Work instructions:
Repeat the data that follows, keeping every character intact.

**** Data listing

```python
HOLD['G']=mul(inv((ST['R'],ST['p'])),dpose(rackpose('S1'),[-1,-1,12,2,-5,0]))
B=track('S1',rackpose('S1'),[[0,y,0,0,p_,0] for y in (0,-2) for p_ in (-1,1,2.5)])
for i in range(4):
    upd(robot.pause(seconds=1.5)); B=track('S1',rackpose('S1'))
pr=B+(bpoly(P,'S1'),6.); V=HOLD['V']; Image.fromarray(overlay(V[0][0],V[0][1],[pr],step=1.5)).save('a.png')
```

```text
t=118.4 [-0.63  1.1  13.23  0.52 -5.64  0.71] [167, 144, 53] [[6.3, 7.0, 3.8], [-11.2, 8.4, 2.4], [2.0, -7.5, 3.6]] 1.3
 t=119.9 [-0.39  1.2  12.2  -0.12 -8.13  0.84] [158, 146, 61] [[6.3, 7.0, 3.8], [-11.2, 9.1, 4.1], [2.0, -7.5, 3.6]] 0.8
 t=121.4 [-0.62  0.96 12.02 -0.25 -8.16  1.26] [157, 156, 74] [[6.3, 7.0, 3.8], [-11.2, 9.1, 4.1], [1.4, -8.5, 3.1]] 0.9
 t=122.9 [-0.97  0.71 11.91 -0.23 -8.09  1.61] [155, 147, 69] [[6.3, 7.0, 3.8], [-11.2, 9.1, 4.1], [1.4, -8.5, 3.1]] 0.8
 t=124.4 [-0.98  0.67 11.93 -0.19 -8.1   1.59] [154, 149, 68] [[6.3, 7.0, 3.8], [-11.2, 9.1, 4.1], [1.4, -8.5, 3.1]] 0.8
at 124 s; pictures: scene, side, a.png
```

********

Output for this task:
```python
HOLD['G']=mul(inv((ST['R'],ST['p'])),dpose(rackpose('S1'),[-1,-1,12,2,-5,0]))
B=track('S1',rackpose('S1'),[[0,y,0,0,p_,0] for y in (0,-2) for p_ in (-1,1,2.5)])
for i in range(4):
    upd(robot.pause(seconds=1.5)); B=track('S1',rackpose('S1'))
pr=B+(bpoly(P,'S1'),6.); V=HOLD['V']; Image.fromarray(overlay(V[0][0],V[0][1],[pr],step=1.5)).save('a.png')
```

```text
t=118.4 [-0.63  1.1  13.23  0.52 -5.64  0.71] [167, 144, 53] [[6.3, 7.0, 3.8], [-11.2, 8.4, 2.4], [2.0, -7.5, 3.6]] 1.3
 t=119.9 [-0.39  1.2  12.2  -0.12 -8.13  0.84] [158, 146, 61] [[6.3, 7.0, 3.8], [-11.2, 9.1, 4.1], [2.0, -7.5, 3.6]] 0.8
 t=121.4 [-0.62  0.96 12.02 -0.25 -8.16  1.26] [157, 156, 74] [[6.3, 7.0, 3.8], [-11.2, 9.1, 4.1], [1.4, -8.5, 3.1]] 0.9
 t=122.9 [-0.97  0.71 11.91 -0.23 -8.09  1.61] [155, 147, 69] [[6.3, 7.0, 3.8], [-11.2, 9.1, 4.1], [1.4, -8.5, 3.1]] 0.8
 t=124.4 [-0.98  0.67 11.93 -0.19 -8.1   1.59] [154, 149, 68] [[6.3, 7.0, 3.8], [-11.2, 9.1, 4.1], [1.4, -8.5, 3.1]] 0.8
at 124 s; pictures: scene, side, a.png
```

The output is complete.